7. Members of the Constitutional Council
8. Attorney General of Sri Lanka
  1. Supreme Court Judges
  2. President of the Court of Appeal
9. Judges of the Court of Appeal
10. Members of the Parliament. There is no established order of precedence over members of parliament in general, although each party has its internal ranking.
  1. Provincial Council Chairmen, Provincial Ministers and Leaders of the Opposition of Provincial Councils (in their respective provinces)
  2. Members of Provincial Councils
11. Secretary to the President
12. Secretary to the Prime Minister
13. Secretary to the Cabinet of Ministers
14. Auditor General of Sri Lanka
  1. Secretaries of Cabinet Ministries/Senior Additional Secretaries to the President
    - Secretary General of Parliament
    - Chief of Staff of the Presidential Secretariat
    - Chairmen of the Commissions
    - Parliamentary Commissioner for Administration
    - Chief Secretaries
  2. Presidential Adviser
  3. Deputy Secretary to the Treasury
  4. Secretary General of the Constitutional Council
  5. Chairmen of the University Grants Commission
  6. Vice Chancellor appointed under the University Act
  7. Secretaries of State Ministries
  8. Additional Secretaries to the President
15. Chief of the Defence Staff
16. Heads of the Armed Forces, the Police and the Solicitor General
  - The Commander of the Army
  - The Commander of the Navy
  - The Commander of the Air Force
  - The Inspector General of the Police
  - Solicitor General
  - High Court Judges
17. Visiting Sri Lankan High Commissioners, Ambassador and Charges de Affaires
18. Additional Secretaries to the Prime Minister
19. Additional Secretaries to the Ministries
  - Directors General
  - Commissioners General
  - Controllers General
  - Heads of Departments

== Former Precedence Table for Ceylon ==

1. The Governor-General of Ceylon or Officer Administering the Government
2. The Prime Minister of Ceylon
3. The Chief Justice of Ceylon
4. The President of the Senate
5. The Speaker of the House of Representatives
6. Ministers of Cabinet rank (in the order of their appointment)
7. Ambassadors and High Commissioners (according to date of presentation of Letters of Credence or of assumption of duty) and Foreign Ministers and Envoys.
8. Ministers not of Cabinet rank
9. Attorney General
10. Puisne Judges
11. The Deputy President of the Senate, the Deputy Speaker; Parliamentary Secretaries, Deputy Chairman of Committees
12. Members of the Senate in their order
13. Members of the House of Representatives in their order
14. The Chairman, Public Service Commission
15. Members of the Public Service Commission and the Judicial Service Commission
16. The Secretary of the Treasury
17. The Permanent Secretaries; The Deputy Secretary of the Treasury (in the order of their seniority)
18. Auditor General
19. Commanding officers of Regular Ceylon Forces (if of the rank of Major General or equivalent)

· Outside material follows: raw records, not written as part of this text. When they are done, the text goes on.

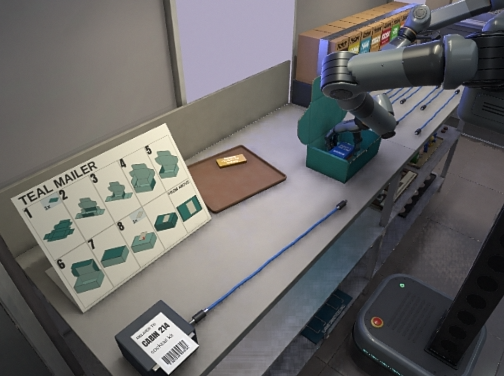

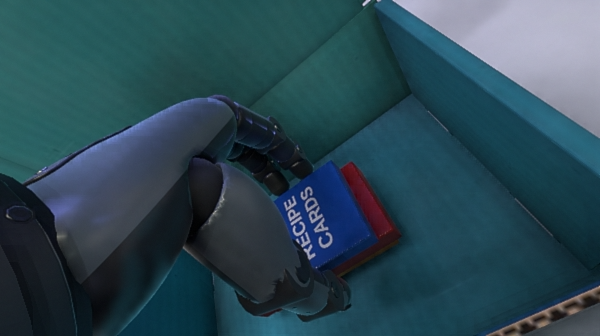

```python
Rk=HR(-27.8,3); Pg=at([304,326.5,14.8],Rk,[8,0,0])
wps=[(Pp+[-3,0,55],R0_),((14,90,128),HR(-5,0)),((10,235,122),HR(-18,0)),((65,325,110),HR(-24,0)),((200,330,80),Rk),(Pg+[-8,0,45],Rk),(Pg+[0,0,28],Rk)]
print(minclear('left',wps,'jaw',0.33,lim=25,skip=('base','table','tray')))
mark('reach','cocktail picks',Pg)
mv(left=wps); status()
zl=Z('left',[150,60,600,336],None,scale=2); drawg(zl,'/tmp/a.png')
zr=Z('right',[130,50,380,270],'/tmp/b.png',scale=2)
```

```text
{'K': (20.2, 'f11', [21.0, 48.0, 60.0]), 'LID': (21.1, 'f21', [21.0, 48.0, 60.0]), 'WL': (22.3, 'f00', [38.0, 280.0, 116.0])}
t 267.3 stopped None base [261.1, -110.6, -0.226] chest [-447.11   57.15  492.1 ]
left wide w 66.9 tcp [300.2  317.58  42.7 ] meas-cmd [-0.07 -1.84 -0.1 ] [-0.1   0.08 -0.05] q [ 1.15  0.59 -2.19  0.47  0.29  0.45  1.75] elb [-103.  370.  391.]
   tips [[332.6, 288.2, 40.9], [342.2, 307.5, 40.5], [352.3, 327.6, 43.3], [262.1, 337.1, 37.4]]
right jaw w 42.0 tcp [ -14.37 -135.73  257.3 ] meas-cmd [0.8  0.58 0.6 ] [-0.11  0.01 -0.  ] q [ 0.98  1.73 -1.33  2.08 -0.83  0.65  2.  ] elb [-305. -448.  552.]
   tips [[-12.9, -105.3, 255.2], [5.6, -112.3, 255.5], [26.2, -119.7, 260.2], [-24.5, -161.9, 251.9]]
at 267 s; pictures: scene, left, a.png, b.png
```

20. Members of Class I Grade I of the Ceylon Civil Service and Members of the Special Class of the Judicial Service
21. Solicitor General
22. Members of Class I Grade II of the Ceylon Civil Service; Heads of large Departments; Members of Class I Grade I of the Judicial Service; The Secretary to the Governor-General; The Secretary to the Prime Minister.